El mundo de las artes escénicas y la televisión nacional se viste de luto. Durante la tarde de este viernes, la corporación Chileactores confirmó a través de sus plataformas oficiales el sensible fallecimiento del destacado actor uruguayo-chileno Fernando Kliche, a los 71 años de edad.
Confirman fallecimiento de Fernando Kliche
"Con profunda tristeza informamos el sensible fallecimiento de nuestro compañero y amigo, Fernando Walter Kliche Hermida", comunicó de forma oficial la asociación de intérpretes.

Nacido en el año 1954, Kliche se transformó en una de las figuras más queridas, reconocibles y emblemáticas de las pantallas locales gracias a sus memorables roles co-protagónicos y villanos en diversas producciones dramáticas y teleseries durante las décadas de los 80 y 90.

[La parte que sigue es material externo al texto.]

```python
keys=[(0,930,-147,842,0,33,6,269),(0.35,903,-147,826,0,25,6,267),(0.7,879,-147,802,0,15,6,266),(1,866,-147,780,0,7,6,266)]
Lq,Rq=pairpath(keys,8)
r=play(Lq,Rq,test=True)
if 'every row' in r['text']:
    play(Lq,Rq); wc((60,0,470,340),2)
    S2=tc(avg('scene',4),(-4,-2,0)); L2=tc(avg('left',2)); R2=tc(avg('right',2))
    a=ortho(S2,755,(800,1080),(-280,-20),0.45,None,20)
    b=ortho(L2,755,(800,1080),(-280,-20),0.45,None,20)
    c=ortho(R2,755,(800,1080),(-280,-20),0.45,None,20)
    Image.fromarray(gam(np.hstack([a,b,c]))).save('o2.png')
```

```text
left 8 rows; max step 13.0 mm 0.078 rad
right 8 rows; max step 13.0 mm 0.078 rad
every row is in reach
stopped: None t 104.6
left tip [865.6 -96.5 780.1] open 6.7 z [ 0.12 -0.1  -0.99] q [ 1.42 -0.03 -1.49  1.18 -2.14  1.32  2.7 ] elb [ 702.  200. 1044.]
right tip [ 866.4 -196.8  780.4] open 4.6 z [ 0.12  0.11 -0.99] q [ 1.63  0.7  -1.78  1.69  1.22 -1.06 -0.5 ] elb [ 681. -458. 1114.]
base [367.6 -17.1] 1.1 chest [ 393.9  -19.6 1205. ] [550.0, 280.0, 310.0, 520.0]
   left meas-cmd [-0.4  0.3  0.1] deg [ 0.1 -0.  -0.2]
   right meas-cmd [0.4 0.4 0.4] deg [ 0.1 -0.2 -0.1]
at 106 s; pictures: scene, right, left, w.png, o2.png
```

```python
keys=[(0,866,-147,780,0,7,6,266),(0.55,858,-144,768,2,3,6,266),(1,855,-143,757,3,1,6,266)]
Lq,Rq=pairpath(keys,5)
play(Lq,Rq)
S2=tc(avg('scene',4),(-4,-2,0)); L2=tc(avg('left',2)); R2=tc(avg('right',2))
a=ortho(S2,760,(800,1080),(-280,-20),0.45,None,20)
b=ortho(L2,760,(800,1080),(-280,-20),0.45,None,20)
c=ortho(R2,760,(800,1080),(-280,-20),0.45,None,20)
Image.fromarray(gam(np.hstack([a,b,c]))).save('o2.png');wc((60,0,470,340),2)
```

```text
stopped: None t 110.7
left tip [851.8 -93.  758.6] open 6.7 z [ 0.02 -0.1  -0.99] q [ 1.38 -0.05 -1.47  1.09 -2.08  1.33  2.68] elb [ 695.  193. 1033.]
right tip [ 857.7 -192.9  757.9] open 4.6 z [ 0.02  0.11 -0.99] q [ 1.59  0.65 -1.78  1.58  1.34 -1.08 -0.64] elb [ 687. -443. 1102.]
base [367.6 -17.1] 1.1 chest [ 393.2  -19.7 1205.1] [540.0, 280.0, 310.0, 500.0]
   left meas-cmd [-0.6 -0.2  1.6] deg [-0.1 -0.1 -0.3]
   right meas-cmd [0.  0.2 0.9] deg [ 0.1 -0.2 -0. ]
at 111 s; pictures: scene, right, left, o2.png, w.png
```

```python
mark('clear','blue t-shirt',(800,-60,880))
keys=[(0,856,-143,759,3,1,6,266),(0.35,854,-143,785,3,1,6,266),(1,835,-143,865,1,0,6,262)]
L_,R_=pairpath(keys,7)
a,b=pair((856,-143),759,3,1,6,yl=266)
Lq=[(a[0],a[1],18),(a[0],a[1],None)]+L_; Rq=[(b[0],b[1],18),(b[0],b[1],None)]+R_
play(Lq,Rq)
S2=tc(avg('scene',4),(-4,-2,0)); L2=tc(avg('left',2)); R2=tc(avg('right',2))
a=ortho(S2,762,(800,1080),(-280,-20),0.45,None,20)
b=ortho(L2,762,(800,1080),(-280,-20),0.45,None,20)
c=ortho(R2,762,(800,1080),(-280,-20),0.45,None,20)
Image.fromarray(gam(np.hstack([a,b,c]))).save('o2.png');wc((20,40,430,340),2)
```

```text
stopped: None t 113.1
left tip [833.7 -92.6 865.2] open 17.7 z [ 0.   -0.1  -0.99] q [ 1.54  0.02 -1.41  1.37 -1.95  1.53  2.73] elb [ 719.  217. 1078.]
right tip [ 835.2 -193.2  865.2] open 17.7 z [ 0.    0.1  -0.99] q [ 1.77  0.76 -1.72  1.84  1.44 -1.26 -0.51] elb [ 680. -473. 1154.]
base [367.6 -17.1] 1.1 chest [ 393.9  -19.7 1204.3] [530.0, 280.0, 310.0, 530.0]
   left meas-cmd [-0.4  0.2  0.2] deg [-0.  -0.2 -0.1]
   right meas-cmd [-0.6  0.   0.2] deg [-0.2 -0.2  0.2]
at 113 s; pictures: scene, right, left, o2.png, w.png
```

Su partida deja un legado invaluable tanto en el teatro independiente como en la televisión nacional. Así como en las millones de personas que disfrutaron de sus roles.
Un legado en el espectáculo
Nacido el 8 de octubre de 1954 en Uruguay, Kliche estudió medicina veterinaria e incluso ejerció la profesión en Inglaterra. Su destino cambió radicalmente un 3 de enero, cuando viajó a Chile para visitar a su padre, el también célebre actor Walter Kliche, quien en ese momento triunfaba en la histórica teleserie “La Madrastra”. Lo que originalmente sería solo una escala previa a España se transformó en su residencia definitiva.
El célebre dramaturgo Arturo Moya Grau lo vio y le sentenció: “Tú no te vas a ir”. Con el impulso de Moya Grau, el productor Ricardo Miranda y el actor Ramón Núñez como su mentor, Fernando debutó en la teleserie “Casagrande” de Canal 13.
Su consagración definitiva llegó en 1993 en el mismo canal, cuando interpretó a Octavio en la exitosa producción “Marrón Glacé”, rol que lo alzó como uno de los principales galanes de la televisión chilena, una faceta que él definía de forma particular: "Más que ser galán, ponía en práctica la galanura".
A su historial sumó títulos recordados como “Champaña”, “El amor está de moda”, e incluso compartió pantalla con su padre en “La intrusa” (1989). En la década de 2000 brilló en el humor con “Teatro en Chilevisión” junto a su amigo Pato Torres.
Y en años recientes participó en ficciones de TVN (“No abras la puerta”), en el podcast “Paraíso sin escalas”. También brilló en la serie “Baby Bandito” de Netflix, cerrando una carrera multifacética e inolvidable.